More details have emerged of the ultra-tough financial environment which could be in store for North Sea oil and gas producers as the UK Government prepares to unleash a second round of windfall taxes on the offshore sector.
The first round announced in May led to widespread dismay in the industry, amid fears that the multi-billion-pound cash grab could see major investments put on hold or even cancelled.
A new, much-heavier financial burden would certainly increase these worries significantly - especially in Aberdeen, the oil capital of Europe, where the pain in terms of less spending and lost jobs is likely to be felt worst.
The Sunday Times said that the windfall tax on oil and gas producers could be raised from 25% to 30% and extended by three years to 2028, amid internal government predictions that oil and gas prices will not return to normal levels for the rest of the decade.
Officials have also been working on plans to extend the levy to electricity generators.
The North Sea industry has stressed to the new Prime Minister Rishi Sunak the need for a "sustainable and competitive" fiscal regime. But this message appears to have fallen on deaf ears,
Need for stability
Only last week Deirdre Michie, chief executive of trade body Offshore Energies UK, spoke about the requirement for stability in the fiscal and regulatory regimes governing the UK's offshore sector.

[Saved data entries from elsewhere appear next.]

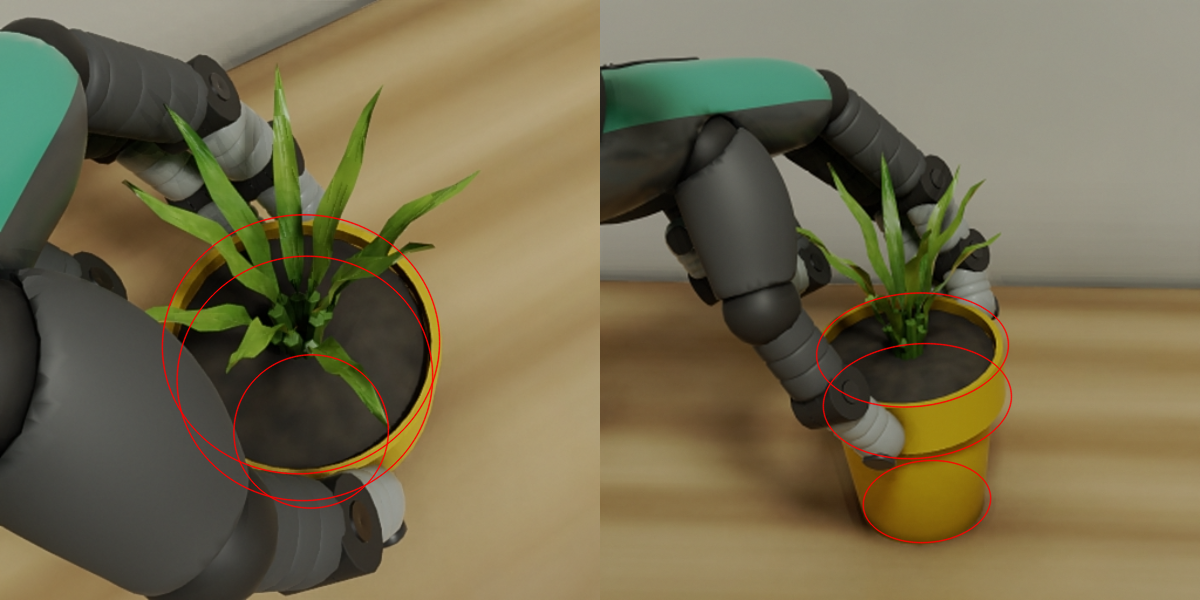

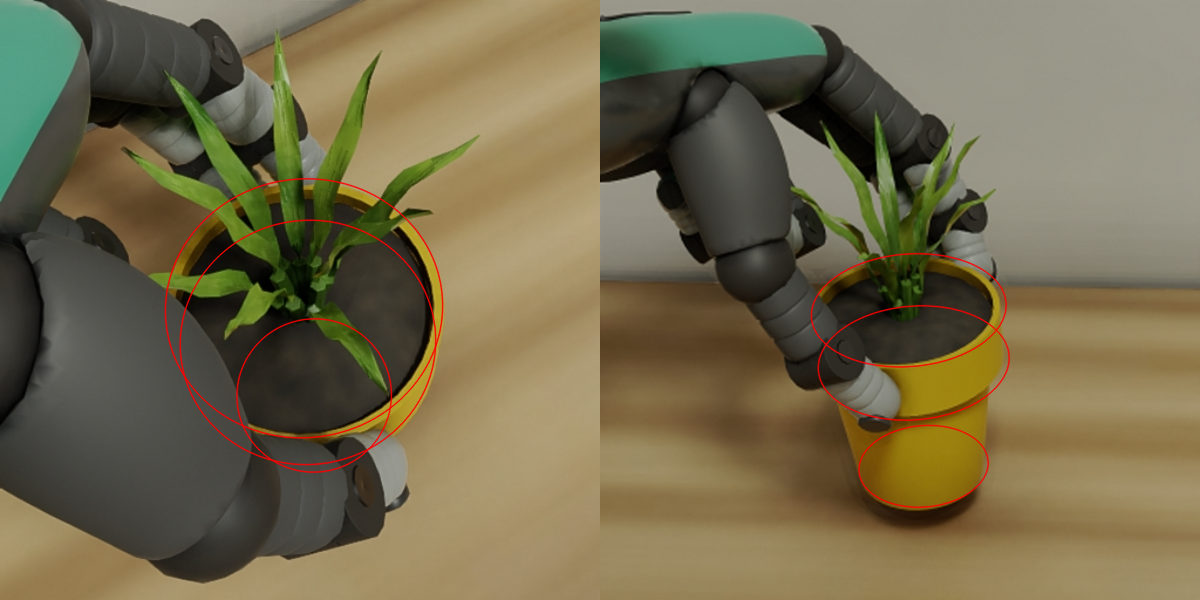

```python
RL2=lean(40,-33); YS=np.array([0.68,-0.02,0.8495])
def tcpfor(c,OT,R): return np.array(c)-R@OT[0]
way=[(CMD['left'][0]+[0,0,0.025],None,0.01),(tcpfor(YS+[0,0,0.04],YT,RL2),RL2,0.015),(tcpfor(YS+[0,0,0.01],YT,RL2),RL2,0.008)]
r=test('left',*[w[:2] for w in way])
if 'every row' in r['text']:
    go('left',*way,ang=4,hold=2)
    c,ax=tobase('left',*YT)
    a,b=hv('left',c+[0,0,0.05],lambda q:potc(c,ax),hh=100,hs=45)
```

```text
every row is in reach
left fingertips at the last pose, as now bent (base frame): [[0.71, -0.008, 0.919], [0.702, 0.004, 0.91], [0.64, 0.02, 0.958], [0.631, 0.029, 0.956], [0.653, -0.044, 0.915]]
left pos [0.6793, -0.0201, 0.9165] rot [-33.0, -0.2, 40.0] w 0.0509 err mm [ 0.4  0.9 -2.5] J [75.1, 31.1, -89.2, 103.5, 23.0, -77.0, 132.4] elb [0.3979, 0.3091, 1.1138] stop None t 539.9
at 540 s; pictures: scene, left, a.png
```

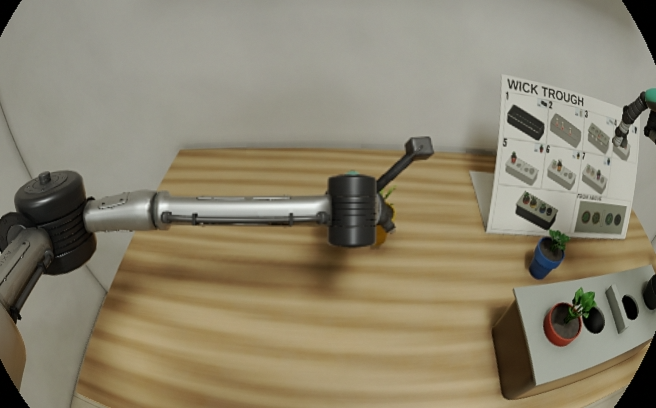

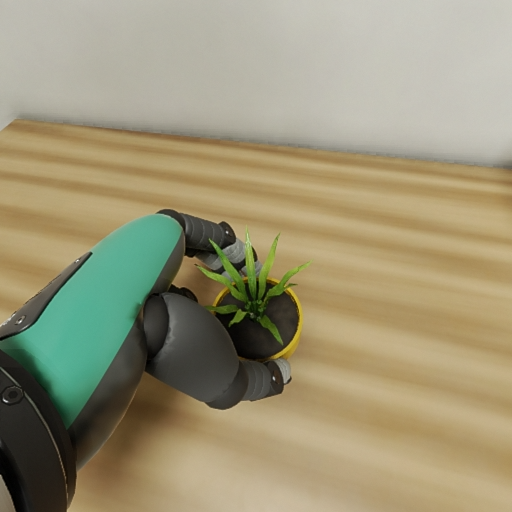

She said:"The UK needs to secure billions of pounds for offshore investments if it is to keep producing the gas, oil and offshore wind, plus other low-carbon energies, needed for future growth and productivity, and especially for the transition to net-zero.
"The scale and longevity of that investment means it is critical to establish a sustainable and competitive fiscal regime in the timeframe of this parliament, to secure the UK's energy future."
North Sea oil and gas producers are also puzzled as to why the UK Government is continuing to target the sector with ever-higher cash demands while the country's banking sector continues to escape scot-free.
It appears there are still no plans for a levy on the bumper profits of bankers benefiting from rises in the interest rate.
The Sunday Times says that, while no final decisions have been taken on the November 17 budget, insiders say Chancellor Jeremy Hunt and Mr Sunak are receptive to the idea of a second round of windfall taxes.
Justifying the move
The newspaper goes on to say that Mr Hunt is likely to justify the move on the grounds that the costs of buying energy have more than quadrupled since Covid-19 and the invasion of Ukraine.
According to a government source, before the pandemic the UK was spending £40billion annually on energy. It is due to spend £180billion this year.
Treasury forecasts also suggest that wholesale gas and energy prices, while falling, are expected to remain at an "elevated level" until at least 2030.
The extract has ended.